With the blessing of my fellow directors of the GFG, I am going to start a series of personal blog posts, which will appear here on the GFG Blog. I’m going to write about my journey in this alien new world, chronicling my thoughts and experiences as I work out who I now am.

I’m going to write, not just for my own benefit, but in the hope that I might maybe help others catch something to hold onto.

I’m going to write because that’s all I can do, describe and articulate being in this strange new world. Perhaps, in doing so, I can help others who will find themselves here one day. Perhaps something in my writing might be a way-marker that hints that another has passed this way ahead.

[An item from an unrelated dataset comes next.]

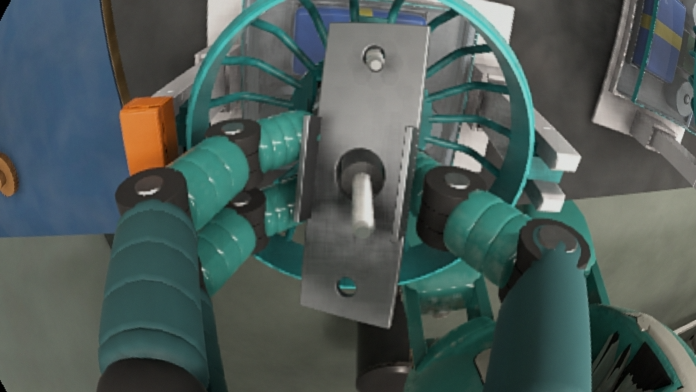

The series will be called ‘Absolute Beginner’, because that is exactly what I am. Despite all my knowledge of the theory of grief and bereavement, this is the start of my own personal journey, my learning of grieving though living it. I am an absolute beginner at this.

And the subtitle will be ‘A personal story of grief’, because that is exactly what it will be. This is my story, my personal experience, and I am hugely grateful to be able to share it on this platform.

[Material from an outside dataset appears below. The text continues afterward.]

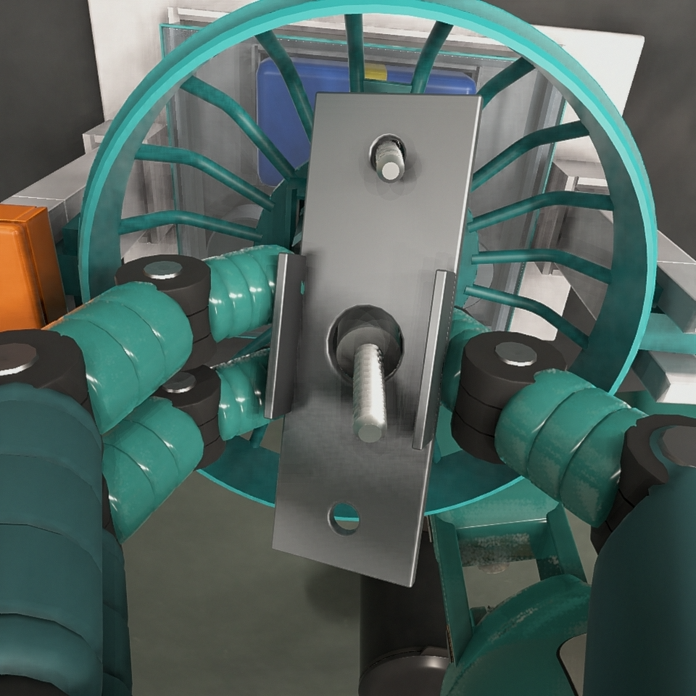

I hope that when the words come, they will be good ones.

8 Comments

  1. Fran Hall
    Elisabeth and Newton

    Hi Fran, Words seem inadequate in offering you my condolences. Your words have already echoed my own journey into the unknown. When parents, grandparents pass, it’s sad but expected. But when it’s someone close, that’s a different story. The feeling of helplessness, for me, was one of my greatest hurdles, which you helped me overcome with my daughter’s passing. Hopefully you can overcome your hurdles too. Looking forward to reading your future posts.

  2. Fran Hall

    Thank you. My husband died suddenly and unexpectedly in March. I had no warning. He was at home and he was not alone. Everyone says I’m doing well. They don’t see what it’s like at home. I’ll write again.

  3. Fran Hall

    I hesitate to say welcome to this land, Fran, and yet I do welcome you.

    I have been there, having lost my husband, business partner, soul mate and best friend 9 years ago. Been catapulted into someone whom I could not recognise, and where my professional knowledge of bereavement meant nothing.

    I too had to write. And so I welcome your words and know they will bring meaning and a lifebelt to others at times.

    Thank you for your presence here, even though it wasn’t ‘supposed’ to happen, and even though you may have only arrived in this land reluctantly. I honour and greet you.

  4. Fran Hall

    Beautiful words Fran and could not have been written more clearly and consise. I truly feel your void and emptiness from your words of expression. Off course anyone in a place of grief is a beginner but as your journey takes you on a slightly different path now you will start to become a teacher to yourself on how to carry on and find the strength within. Steve would want you to be you and to ‘go get life’. Thinking of you a lot, always in my prayers and thoughts Melanie xxxx

  5. Fran Hall

    ‘Absolute Beginners’ by David Bowie was an inspired choice for your husband’s finale. Minus the ‘s’ it is also the perfect title for your current predicament. Although I am already resident in the ‘new land’ that you are beginning to so eloquently describe I look forward to reading more.